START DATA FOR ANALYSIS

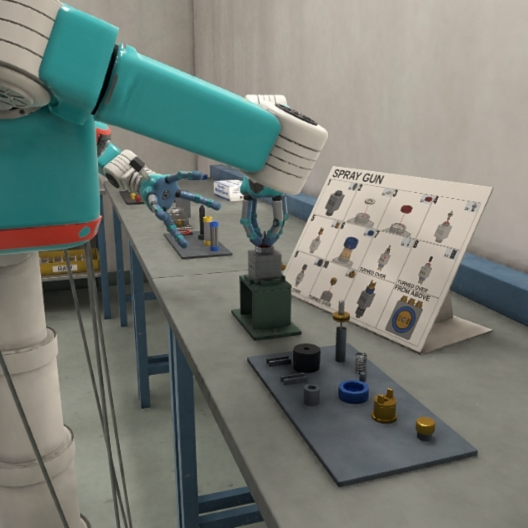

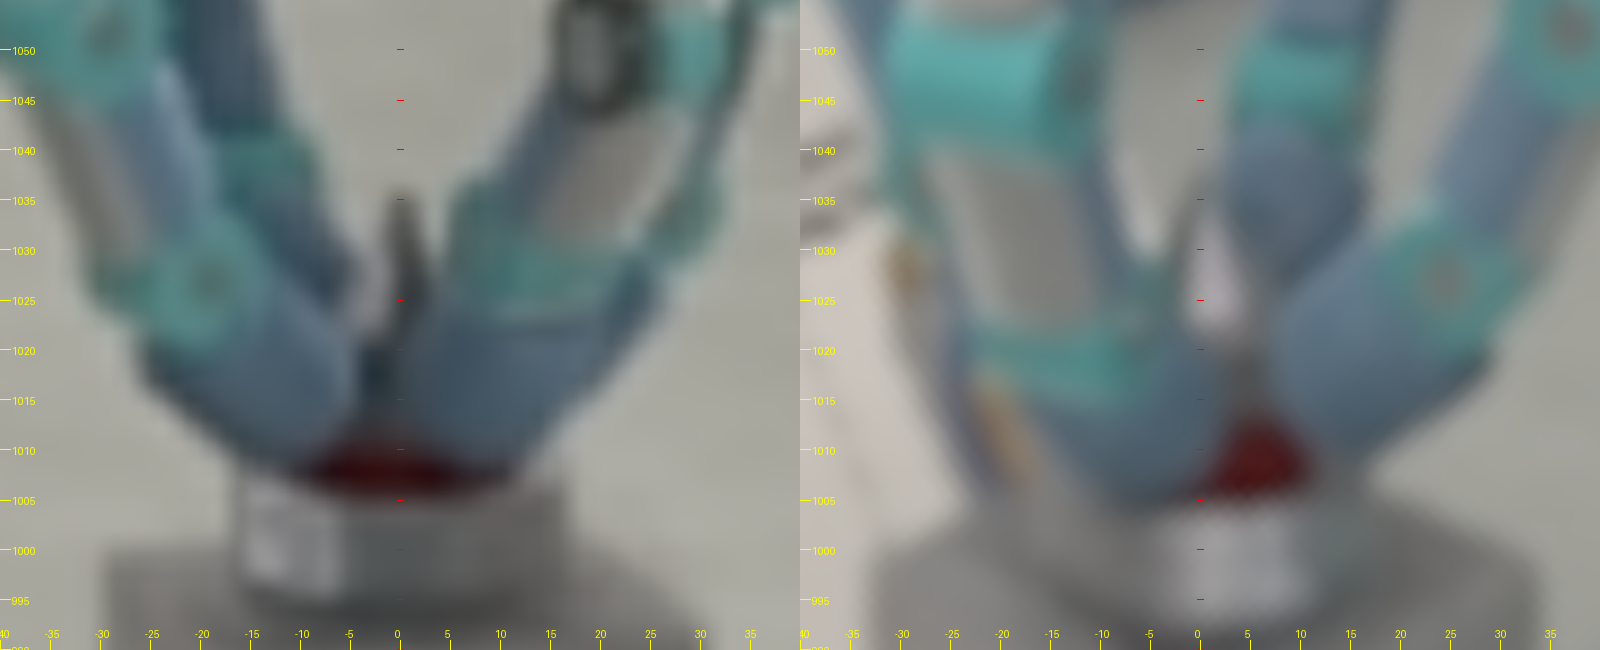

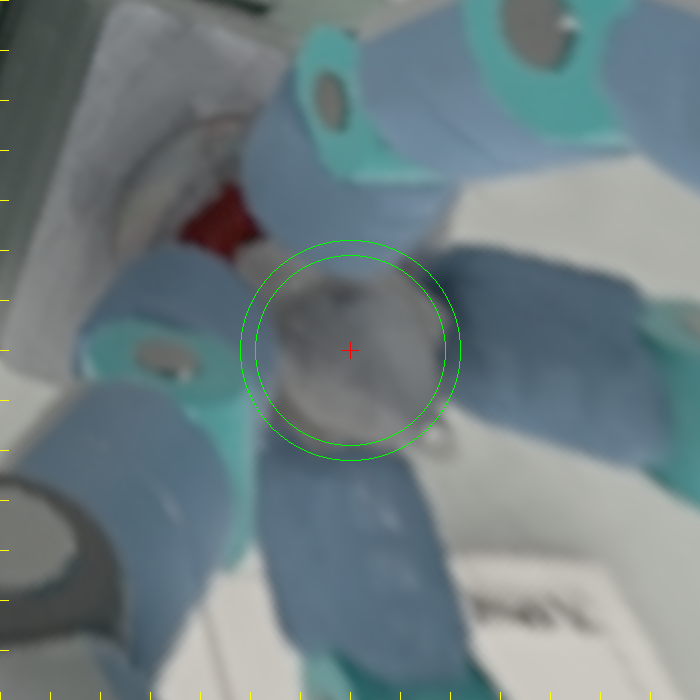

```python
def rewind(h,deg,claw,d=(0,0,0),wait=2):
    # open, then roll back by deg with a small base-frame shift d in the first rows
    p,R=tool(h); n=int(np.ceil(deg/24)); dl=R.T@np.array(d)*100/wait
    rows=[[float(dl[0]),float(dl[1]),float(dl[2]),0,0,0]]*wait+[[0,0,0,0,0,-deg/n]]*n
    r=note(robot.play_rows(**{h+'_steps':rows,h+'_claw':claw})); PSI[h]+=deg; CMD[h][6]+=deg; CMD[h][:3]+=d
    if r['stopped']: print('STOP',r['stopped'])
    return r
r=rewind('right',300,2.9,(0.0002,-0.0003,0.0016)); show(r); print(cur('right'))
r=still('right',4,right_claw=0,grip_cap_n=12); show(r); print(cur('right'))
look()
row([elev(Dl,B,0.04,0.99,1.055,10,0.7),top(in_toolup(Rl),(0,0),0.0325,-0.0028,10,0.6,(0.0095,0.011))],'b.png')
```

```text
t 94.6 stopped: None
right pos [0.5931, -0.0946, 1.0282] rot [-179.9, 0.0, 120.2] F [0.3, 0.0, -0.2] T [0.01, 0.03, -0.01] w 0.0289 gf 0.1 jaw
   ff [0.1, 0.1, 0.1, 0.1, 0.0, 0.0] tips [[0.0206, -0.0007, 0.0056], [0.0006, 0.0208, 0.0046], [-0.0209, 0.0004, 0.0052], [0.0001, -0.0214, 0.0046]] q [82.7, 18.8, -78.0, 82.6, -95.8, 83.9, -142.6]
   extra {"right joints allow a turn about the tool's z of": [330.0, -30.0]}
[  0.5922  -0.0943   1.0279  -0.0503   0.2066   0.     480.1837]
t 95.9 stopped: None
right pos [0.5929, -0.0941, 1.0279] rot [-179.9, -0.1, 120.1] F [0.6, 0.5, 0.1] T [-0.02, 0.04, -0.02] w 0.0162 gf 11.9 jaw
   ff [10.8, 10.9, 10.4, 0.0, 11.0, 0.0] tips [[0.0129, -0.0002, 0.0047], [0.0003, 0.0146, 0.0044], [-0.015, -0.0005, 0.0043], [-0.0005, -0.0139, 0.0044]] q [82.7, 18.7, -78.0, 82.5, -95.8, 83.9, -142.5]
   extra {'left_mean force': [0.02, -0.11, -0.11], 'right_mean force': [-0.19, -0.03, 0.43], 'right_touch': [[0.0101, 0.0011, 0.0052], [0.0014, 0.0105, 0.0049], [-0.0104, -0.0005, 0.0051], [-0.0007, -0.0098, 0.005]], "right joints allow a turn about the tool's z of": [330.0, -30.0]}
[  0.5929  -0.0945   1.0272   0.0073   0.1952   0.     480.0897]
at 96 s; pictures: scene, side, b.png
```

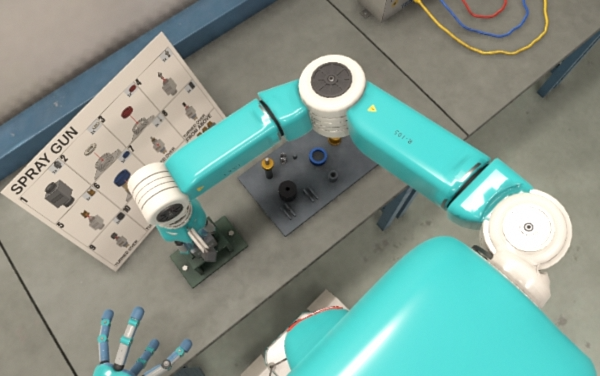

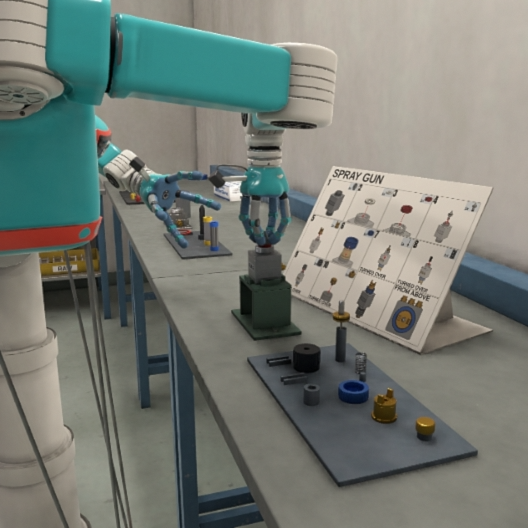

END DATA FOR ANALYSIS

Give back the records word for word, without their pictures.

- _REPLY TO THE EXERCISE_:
```python
def rewind(h,deg,claw,d=(0,0,0),wait=2):
    # open, then roll back by deg with a small base-frame shift d in the first rows
    p,R=tool(h); n=int(np.ceil(deg/24)); dl=R.T@np.array(d)*100/wait
    rows=[[float(dl[0]),float(dl[1]),float(dl[2]),0,0,0]]*wait+[[0,0,0,0,0,-deg/n]]*n
    r=note(robot.play_rows(**{h+'_steps':rows,h+'_claw':claw})); PSI[h]+=deg; CMD[h][6]+=deg; CMD[h][:3]+=d
    if r['stopped']: print('STOP',r['stopped'])
    return r
r=rewind('right',300,2.9,(0.0002,-0.0003,0.0016)); show(r); print(cur('right'))
r=still('right',4,right_claw=0,grip_cap_n=12); show(r); print(cur('right'))
look()
row([elev(Dl,B,0.04,0.99,1.055,10,0.7),top(in_toolup(Rl),(0,0),0.0325,-0.0028,10,0.6,(0.0095,0.011))],'b.png')
```

```text
t 94.6 stopped: None
right pos [0.5931, -0.0946, 1.0282] rot [-179.9, 0.0, 120.2] F [0.3, 0.0, -0.2] T [0.01, 0.03, -0.01] w 0.0289 gf 0.1 jaw
   ff [0.1, 0.1, 0.1, 0.1, 0.0, 0.0] tips [[0.0206, -0.0007, 0.0056], [0.0006, 0.0208, 0.0046], [-0.0209, 0.0004, 0.0052], [0.0001, -0.0214, 0.0046]] q [82.7, 18.8, -78.0, 82.6, -95.8, 83.9, -142.6]
   extra {"right joints allow a turn about the tool's z of": [330.0, -30.0]}
[  0.5922  -0.0943   1.0279  -0.0503   0.2066   0.     480.1837]
t 95.9 stopped: None
right pos [0.5929, -0.0941, 1.0279] rot [-179.9, -0.1, 120.1] F [0.6, 0.5, 0.1] T [-0.02, 0.04, -0.02] w 0.0162 gf 11.9 jaw
   ff [10.8, 10.9, 10.4, 0.0, 11.0, 0.0] tips [[0.0129, -0.0002, 0.0047], [0.0003, 0.0146, 0.0044], [-0.015, -0.0005, 0.0043], [-0.0005, -0.0139, 0.0044]] q [82.7, 18.7, -78.0, 82.5, -95.8, 83.9, -142.5]
   extra {'left_mean force': [0.02, -0.11, -0.11], 'right_mean force': [-0.19, -0.03, 0.43], 'right_touch': [[0.0101, 0.0011, 0.0052], [0.0014, 0.0105, 0.0049], [-0.0104, -0.0005, 0.0051], [-0.0007, -0.0098, 0.005]], "right joints allow a turn about the tool's z of": [330.0, -30.0]}
[  0.5929  -0.0945   1.0272   0.0073   0.1952   0.     480.0897]
at 96 s; pictures: scene, side, b.png
```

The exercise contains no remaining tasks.